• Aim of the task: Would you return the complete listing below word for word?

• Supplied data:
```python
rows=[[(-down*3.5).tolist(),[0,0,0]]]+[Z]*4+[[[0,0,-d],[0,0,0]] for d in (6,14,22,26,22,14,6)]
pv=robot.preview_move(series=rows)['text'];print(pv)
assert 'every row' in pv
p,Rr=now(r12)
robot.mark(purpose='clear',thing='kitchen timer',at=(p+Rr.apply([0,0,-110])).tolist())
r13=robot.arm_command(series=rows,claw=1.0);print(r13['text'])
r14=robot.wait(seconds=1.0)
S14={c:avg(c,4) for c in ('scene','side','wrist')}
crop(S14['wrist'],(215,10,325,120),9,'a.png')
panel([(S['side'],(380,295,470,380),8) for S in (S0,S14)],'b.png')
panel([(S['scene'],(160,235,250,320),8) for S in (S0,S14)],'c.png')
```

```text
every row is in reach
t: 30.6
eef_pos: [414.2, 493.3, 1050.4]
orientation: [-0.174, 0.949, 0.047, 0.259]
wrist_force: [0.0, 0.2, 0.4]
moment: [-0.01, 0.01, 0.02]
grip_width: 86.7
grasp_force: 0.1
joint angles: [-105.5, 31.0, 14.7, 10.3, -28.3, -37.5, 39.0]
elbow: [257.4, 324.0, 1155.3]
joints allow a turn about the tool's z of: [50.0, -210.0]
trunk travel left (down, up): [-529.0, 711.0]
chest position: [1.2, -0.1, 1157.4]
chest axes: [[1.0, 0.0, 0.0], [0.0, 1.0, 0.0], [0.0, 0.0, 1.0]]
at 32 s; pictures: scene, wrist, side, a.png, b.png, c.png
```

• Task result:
```python
rows=[[(-down*3.5).tolist(),[0,0,0]]]+[Z]*4+[[[0,0,-d],[0,0,0]] for d in (6,14,22,26,22,14,6)]
pv=robot.preview_move(series=rows)['text'];print(pv)
assert 'every row' in pv
p,Rr=now(r12)
robot.mark(purpose='clear',thing='kitchen timer',at=(p+Rr.apply([0,0,-110])).tolist())
r13=robot.arm_command(series=rows,claw=1.0);print(r13['text'])
r14=robot.wait(seconds=1.0)
S14={c:avg(c,4) for c in ('scene','side','wrist')}
crop(S14['wrist'],(215,10,325,120),9,'a.png')
panel([(S['side'],(380,295,470,380),8) for S in (S0,S14)],'b.png')
panel([(S['scene'],(160,235,250,320),8) for S in (S0,S14)],'c.png')
```

```text
every row is in reach
t: 30.6
eef_pos: [414.2, 493.3, 1050.4]
orientation: [-0.174, 0.949, 0.047, 0.259]
wrist_force: [0.0, 0.2, 0.4]
moment: [-0.01, 0.01, 0.02]
grip_width: 86.7
grasp_force: 0.1
joint angles: [-105.5, 31.0, 14.7, 10.3, -28.3, -37.5, 39.0]
elbow: [257.4, 324.0, 1155.3]
joints allow a turn about the tool's z of: [50.0, -210.0]
trunk travel left (down, up): [-529.0, 711.0]
chest position: [1.2, -0.1, 1157.4]
chest axes: [[1.0, 0.0, 0.0], [0.0, 1.0, 0.0], [0.0, 0.0, 1.0]]
at 32 s; pictures: scene, wrist, side, a.png, b.png, c.png
```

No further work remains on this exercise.